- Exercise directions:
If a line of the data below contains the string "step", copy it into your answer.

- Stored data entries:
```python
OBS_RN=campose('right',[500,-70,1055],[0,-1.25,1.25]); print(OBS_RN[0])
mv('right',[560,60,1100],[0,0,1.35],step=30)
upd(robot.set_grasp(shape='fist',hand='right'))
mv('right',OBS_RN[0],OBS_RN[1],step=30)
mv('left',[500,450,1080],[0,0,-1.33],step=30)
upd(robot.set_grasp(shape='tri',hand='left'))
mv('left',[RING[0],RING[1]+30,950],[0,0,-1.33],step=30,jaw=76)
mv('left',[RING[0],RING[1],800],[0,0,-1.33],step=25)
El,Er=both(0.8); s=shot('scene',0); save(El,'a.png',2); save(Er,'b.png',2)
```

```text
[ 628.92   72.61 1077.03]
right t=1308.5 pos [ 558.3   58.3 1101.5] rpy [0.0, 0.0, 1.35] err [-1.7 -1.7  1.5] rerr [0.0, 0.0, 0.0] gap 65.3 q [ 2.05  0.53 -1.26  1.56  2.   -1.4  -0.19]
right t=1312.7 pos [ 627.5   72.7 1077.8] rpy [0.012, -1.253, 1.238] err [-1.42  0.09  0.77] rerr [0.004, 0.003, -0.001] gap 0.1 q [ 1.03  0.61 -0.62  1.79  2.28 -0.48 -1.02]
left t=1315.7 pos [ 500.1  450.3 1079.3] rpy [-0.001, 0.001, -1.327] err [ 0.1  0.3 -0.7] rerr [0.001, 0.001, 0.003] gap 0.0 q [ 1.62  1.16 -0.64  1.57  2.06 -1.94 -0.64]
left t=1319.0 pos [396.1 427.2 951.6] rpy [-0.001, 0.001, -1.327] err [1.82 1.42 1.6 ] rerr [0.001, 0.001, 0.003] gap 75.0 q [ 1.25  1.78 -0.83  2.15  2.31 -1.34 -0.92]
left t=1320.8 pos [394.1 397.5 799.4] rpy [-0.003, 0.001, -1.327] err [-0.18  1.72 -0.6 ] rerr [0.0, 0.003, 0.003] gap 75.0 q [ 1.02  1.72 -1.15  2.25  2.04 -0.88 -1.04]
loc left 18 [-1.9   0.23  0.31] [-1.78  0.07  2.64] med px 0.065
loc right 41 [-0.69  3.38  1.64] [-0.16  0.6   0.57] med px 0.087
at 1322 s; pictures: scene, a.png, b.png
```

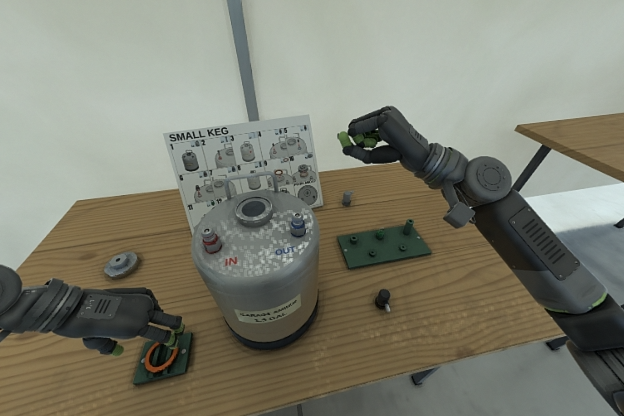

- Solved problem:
mv('right',[560,60,1100],[0,0,1.35],step=30)
mv('right',OBS_RN[0],OBS_RN[1],step=30)
mv('left',[500,450,1080],[0,0,-1.33],step=30)
mv('left',[RING[0],RING[1]+30,950],[0,0,-1.33],step=30,jaw=76)
mv('left',[RING[0],RING[1],800],[0,0,-1.33],step=25)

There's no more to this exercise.